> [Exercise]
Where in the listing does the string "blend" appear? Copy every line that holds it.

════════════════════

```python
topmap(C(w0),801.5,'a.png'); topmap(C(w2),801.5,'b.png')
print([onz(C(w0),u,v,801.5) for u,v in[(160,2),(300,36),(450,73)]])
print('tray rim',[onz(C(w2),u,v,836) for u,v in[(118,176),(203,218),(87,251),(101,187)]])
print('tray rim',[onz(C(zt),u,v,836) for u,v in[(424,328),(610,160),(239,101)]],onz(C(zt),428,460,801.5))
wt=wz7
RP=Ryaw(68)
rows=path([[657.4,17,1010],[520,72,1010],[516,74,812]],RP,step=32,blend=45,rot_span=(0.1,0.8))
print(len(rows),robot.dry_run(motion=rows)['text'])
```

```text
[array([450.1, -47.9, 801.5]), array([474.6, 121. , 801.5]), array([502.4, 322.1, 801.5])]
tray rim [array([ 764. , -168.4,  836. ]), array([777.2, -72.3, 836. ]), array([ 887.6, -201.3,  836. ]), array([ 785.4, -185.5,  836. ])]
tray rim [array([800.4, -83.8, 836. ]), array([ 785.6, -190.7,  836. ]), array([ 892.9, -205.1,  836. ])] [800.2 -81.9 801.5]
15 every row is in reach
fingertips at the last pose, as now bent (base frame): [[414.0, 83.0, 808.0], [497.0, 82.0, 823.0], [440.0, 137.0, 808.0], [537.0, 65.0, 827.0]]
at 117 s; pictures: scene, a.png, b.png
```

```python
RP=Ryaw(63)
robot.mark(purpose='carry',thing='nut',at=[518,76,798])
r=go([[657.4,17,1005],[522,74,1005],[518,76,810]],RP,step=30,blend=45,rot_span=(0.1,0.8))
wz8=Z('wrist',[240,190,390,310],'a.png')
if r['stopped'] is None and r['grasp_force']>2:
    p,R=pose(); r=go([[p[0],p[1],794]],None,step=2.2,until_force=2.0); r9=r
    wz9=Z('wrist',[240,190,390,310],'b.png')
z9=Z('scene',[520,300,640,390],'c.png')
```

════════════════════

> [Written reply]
rows=path([[657.4,17,1010],[520,72,1010],[516,74,812]],RP,step=32,blend=45,rot_span=(0.1,0.8))
r=go([[657.4,17,1005],[522,74,1005],[518,76,810]],RP,step=30,blend=45,rot_span=(0.1,0.8))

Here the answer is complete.